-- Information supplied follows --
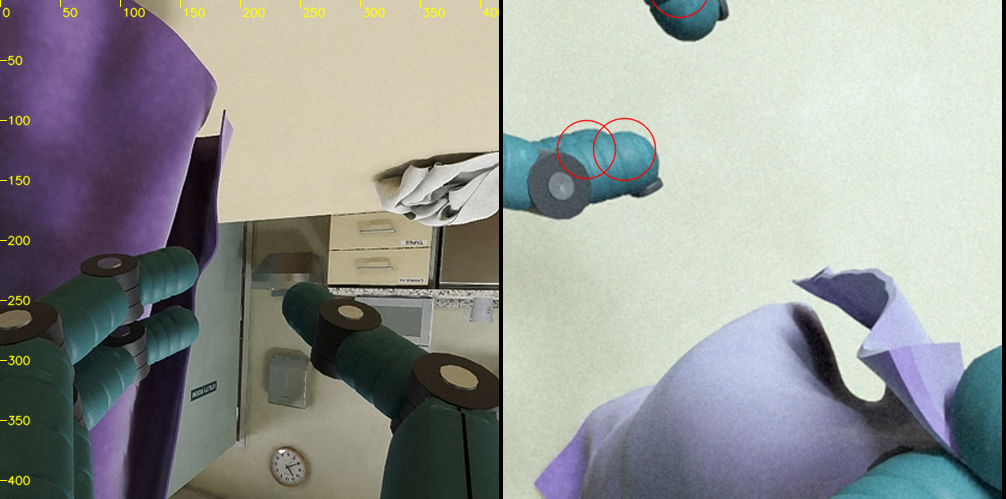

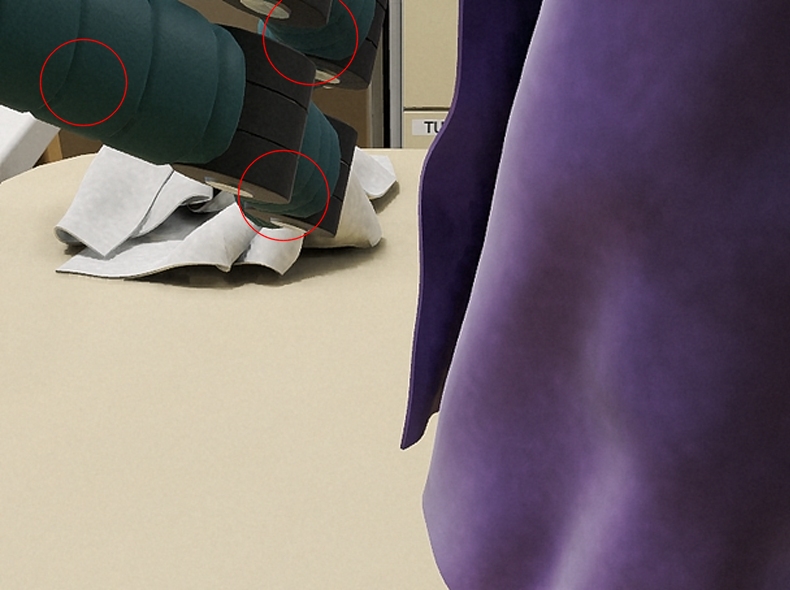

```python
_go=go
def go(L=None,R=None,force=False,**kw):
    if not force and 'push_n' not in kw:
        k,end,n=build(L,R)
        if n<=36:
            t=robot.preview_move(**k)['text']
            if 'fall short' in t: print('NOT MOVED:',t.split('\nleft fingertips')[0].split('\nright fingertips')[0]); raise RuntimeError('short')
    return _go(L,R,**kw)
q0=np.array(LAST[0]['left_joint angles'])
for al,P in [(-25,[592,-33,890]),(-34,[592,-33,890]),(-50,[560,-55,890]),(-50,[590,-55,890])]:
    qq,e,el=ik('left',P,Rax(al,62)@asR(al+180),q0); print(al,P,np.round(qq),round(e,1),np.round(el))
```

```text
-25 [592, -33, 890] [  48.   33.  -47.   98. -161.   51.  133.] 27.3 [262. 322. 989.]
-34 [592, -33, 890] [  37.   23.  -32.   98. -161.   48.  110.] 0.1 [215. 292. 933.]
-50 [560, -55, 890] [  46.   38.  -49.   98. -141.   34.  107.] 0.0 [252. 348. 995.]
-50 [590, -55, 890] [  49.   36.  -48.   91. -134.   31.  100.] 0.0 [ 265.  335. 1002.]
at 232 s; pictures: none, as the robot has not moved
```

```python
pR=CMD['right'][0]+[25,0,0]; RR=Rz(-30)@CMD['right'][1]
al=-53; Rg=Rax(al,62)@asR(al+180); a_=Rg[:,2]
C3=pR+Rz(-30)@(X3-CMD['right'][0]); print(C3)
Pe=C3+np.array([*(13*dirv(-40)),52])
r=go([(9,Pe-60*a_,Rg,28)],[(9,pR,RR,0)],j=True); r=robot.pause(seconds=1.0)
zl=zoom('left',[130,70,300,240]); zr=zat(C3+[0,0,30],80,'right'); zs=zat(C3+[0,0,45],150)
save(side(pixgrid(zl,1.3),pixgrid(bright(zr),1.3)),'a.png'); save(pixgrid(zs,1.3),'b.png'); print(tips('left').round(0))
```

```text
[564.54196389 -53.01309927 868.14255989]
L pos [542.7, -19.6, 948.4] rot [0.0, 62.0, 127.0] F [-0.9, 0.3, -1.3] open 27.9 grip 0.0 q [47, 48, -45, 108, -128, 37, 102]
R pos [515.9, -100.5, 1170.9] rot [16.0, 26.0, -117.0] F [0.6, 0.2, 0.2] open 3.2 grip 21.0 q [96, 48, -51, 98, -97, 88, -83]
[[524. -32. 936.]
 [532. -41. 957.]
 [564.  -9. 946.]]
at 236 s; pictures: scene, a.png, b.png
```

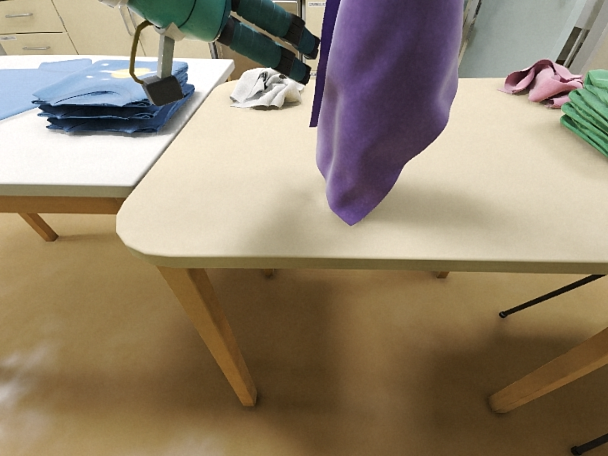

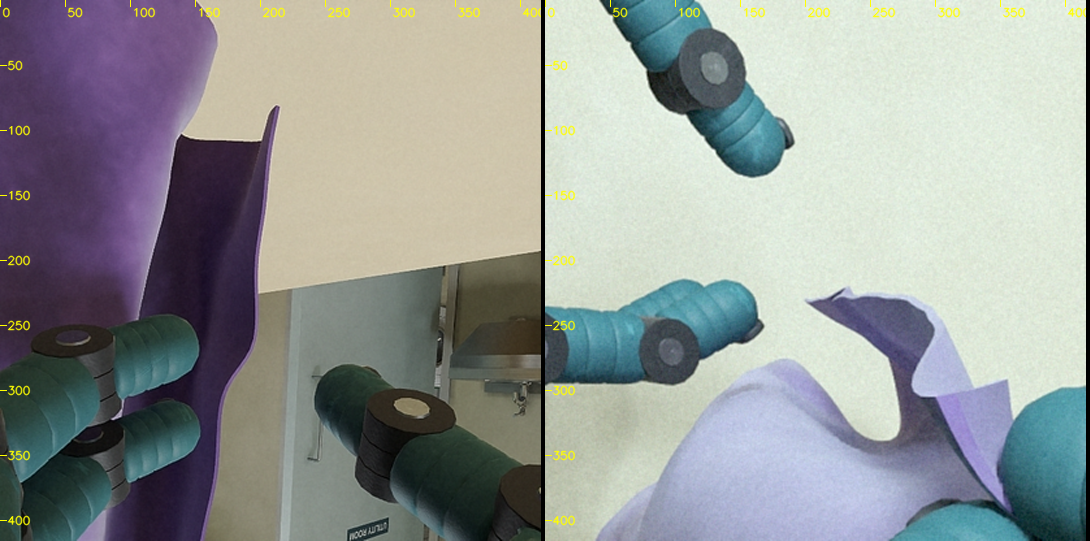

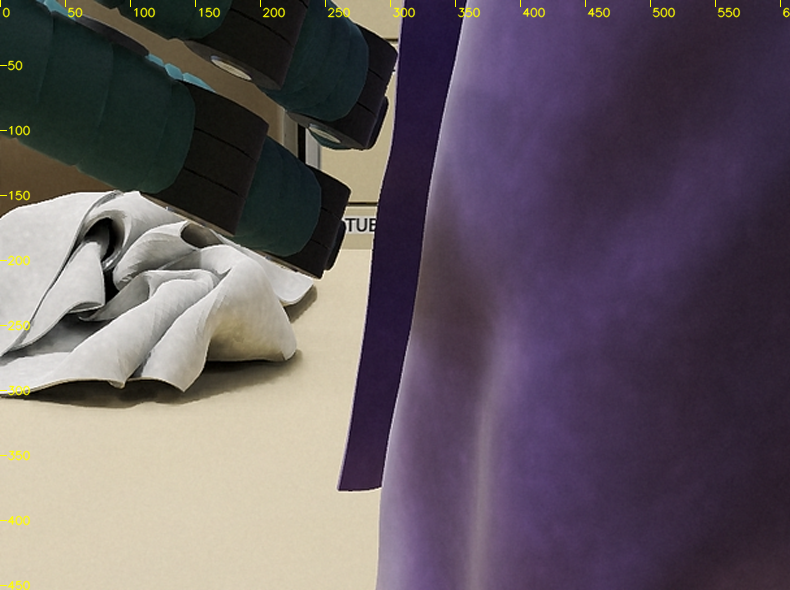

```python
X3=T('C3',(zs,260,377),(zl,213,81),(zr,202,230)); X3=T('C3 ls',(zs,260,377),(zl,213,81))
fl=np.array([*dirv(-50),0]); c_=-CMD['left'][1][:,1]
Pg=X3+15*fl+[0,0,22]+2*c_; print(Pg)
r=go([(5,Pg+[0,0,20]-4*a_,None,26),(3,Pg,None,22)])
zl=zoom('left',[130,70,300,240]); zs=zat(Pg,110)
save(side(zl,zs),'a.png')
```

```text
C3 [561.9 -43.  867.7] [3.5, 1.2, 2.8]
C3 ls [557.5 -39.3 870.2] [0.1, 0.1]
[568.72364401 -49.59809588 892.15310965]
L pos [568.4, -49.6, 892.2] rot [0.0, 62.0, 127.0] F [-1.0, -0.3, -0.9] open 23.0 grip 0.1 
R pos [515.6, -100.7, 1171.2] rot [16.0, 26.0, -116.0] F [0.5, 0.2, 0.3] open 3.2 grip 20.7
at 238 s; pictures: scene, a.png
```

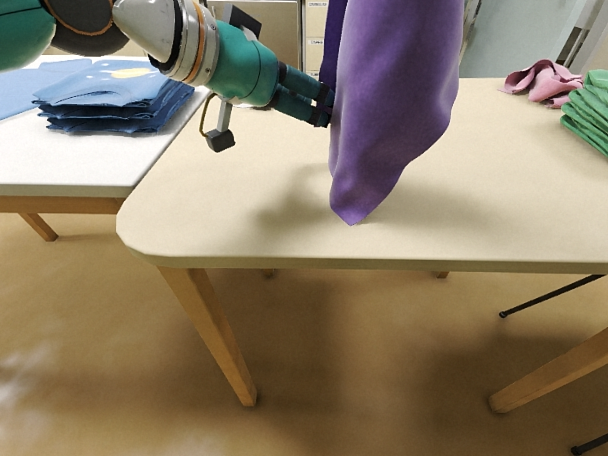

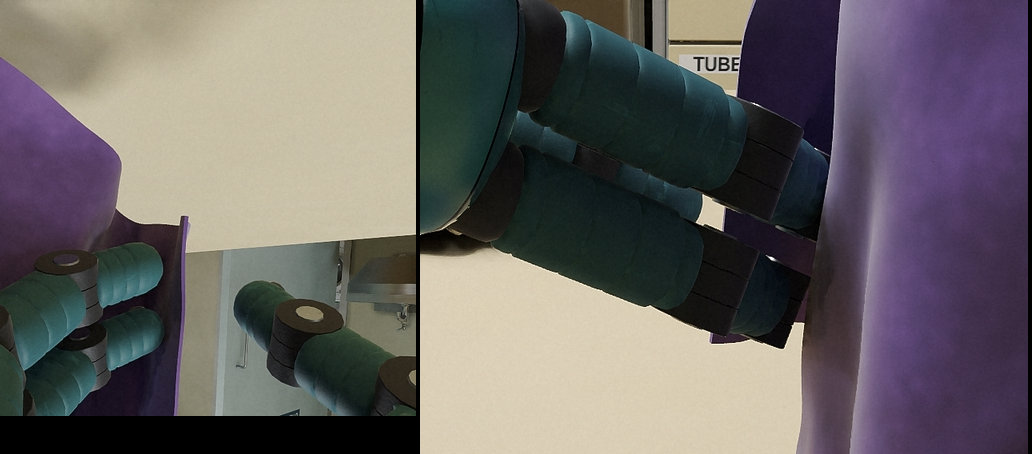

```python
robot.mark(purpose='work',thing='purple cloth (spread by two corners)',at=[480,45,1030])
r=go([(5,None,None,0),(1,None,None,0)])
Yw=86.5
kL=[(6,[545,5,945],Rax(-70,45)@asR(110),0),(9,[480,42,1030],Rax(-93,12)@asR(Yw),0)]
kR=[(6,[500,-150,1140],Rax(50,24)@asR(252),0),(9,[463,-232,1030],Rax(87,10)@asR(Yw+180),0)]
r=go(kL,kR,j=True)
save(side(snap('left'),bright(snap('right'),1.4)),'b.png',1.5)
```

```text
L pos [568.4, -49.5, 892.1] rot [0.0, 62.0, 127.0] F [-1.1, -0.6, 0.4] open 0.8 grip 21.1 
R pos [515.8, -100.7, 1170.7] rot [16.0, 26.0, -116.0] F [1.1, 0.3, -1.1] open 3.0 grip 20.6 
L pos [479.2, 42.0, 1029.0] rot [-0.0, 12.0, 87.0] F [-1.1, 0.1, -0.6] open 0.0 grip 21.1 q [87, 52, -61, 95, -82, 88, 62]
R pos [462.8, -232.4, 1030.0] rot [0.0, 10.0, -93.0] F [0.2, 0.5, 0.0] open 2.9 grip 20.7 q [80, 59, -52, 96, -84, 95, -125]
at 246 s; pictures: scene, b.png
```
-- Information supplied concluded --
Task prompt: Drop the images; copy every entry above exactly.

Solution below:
```python
_go=go
def go(L=None,R=None,force=False,**kw):
    if not force and 'push_n' not in kw:
        k,end,n=build(L,R)
        if n<=36:
            t=robot.preview_move(**k)['text']
            if 'fall short' in t: print('NOT MOVED:',t.split('\nleft fingertips')[0].split('\nright fingertips')[0]); raise RuntimeError('short')
    return _go(L,R,**kw)
q0=np.array(LAST[0]['left_joint angles'])
for al,P in [(-25,[592,-33,890]),(-34,[592,-33,890]),(-50,[560,-55,890]),(-50,[590,-55,890])]:
    qq,e,el=ik('left',P,Rax(al,62)@asR(al+180),q0); print(al,P,np.round(qq),round(e,1),np.round(el))
```

```text
-25 [592, -33, 890] [  48.   33.  -47.   98. -161.   51.  133.] 27.3 [262. 322. 989.]
-34 [592, -33, 890] [  37.   23.  -32.   98. -161.   48.  110.] 0.1 [215. 292. 933.]
-50 [560, -55, 890] [  46.   38.  -49.   98. -141.   34.  107.] 0.0 [252. 348. 995.]
-50 [590, -55, 890] [  49.   36.  -48.   91. -134.   31.  100.] 0.0 [ 265.  335. 1002.]
at 232 s; pictures: none, as the robot has not moved
```

```python
pR=CMD['right'][0]+[25,0,0]; RR=Rz(-30)@CMD['right'][1]
al=-53; Rg=Rax(al,62)@asR(al+180); a_=Rg[:,2]
C3=pR+Rz(-30)@(X3-CMD['right'][0]); print(C3)
Pe=C3+np.array([*(13*dirv(-40)),52])
r=go([(9,Pe-60*a_,Rg,28)],[(9,pR,RR,0)],j=True); r=robot.pause(seconds=1.0)
zl=zoom('left',[130,70,300,240]); zr=zat(C3+[0,0,30],80,'right'); zs=zat(C3+[0,0,45],150)
save(side(pixgrid(zl,1.3),pixgrid(bright(zr),1.3)),'a.png'); save(pixgrid(zs,1.3),'b.png'); print(tips('left').round(0))
```

```text
[564.54196389 -53.01309927 868.14255989]
L pos [542.7, -19.6, 948.4] rot [0.0, 62.0, 127.0] F [-0.9, 0.3, -1.3] open 27.9 grip 0.0 q [47, 48, -45, 108, -128, 37, 102]
R pos [515.9, -100.5, 1170.9] rot [16.0, 26.0, -117.0] F [0.6, 0.2, 0.2] open 3.2 grip 21.0 q [96, 48, -51, 98, -97, 88, -83]
[[524. -32. 936.]
 [532. -41. 957.]
 [564.  -9. 946.]]
at 236 s; pictures: scene, a.png, b.png
```




```python
X3=T('C3',(zs,260,377),(zl,213,81),(zr,202,230)); X3=T('C3 ls',(zs,260,377),(zl,213,81))
fl=np.array([*dirv(-50),0]); c_=-CMD['left'][1][:,1]
Pg=X3+15*fl+[0,0,22]+2*c_; print(Pg)
r=go([(5,Pg+[0,0,20]-4*a_,None,26),(3,Pg,None,22)])
zl=zoom('left',[130,70,300,240]); zs=zat(Pg,110)
save(side(zl,zs),'a.png')
```

```text
C3 [561.9 -43.  867.7] [3.5, 1.2, 2.8]
C3 ls [557.5 -39.3 870.2] [0.1, 0.1]
[568.72364401 -49.59809588 892.15310965]
L pos [568.4, -49.6, 892.2] rot [0.0, 62.0, 127.0] F [-1.0, -0.3, -0.9] open 23.0 grip 0.1 
R pos [515.6, -100.7, 1171.2] rot [16.0, 26.0, -116.0] F [0.5, 0.2, 0.3] open 3.2 grip 20.7
at 238 s; pictures: scene, a.png
```



```python
robot.mark(purpose='work',thing='purple cloth (spread by two corners)',at=[480,45,1030])
r=go([(5,None,None,0),(1,None,None,0)])
Yw=86.5
kL=[(6,[545,5,945],Rax(-70,45)@asR(110),0),(9,[480,42,1030],Rax(-93,12)@asR(Yw),0)]
kR=[(6,[500,-150,1140],Rax(50,24)@asR(252),0),(9,[463,-232,1030],Rax(87,10)@asR(Yw+180),0)]
r=go(kL,kR,j=True)
save(side(snap('left'),bright(snap('right'),1.4)),'b.png',1.5)
```

```text
L pos [568.4, -49.5, 892.1] rot [0.0, 62.0, 127.0] F [-1.1, -0.6, 0.4] open 0.8 grip 21.1 
R pos [515.8, -100.7, 1170.7] rot [16.0, 26.0, -116.0] F [1.1, 0.3, -1.1] open 3.0 grip 20.6 
L pos [479.2, 42.0, 1029.0] rot [-0.0, 12.0, 87.0] F [-1.1, 0.1, -0.6] open 0.0 grip 21.1 q [87, 52, -61, 95, -82, 88, 62]
R pos [462.8, -232.4, 1030.0] rot [0.0, 10.0, -93.0] F [0.2, 0.5, 0.0] open 2.9 grip 20.7 q [80, 59, -52, 96, -84, 95, -125]
at 246 s; pictures: scene, b.png
```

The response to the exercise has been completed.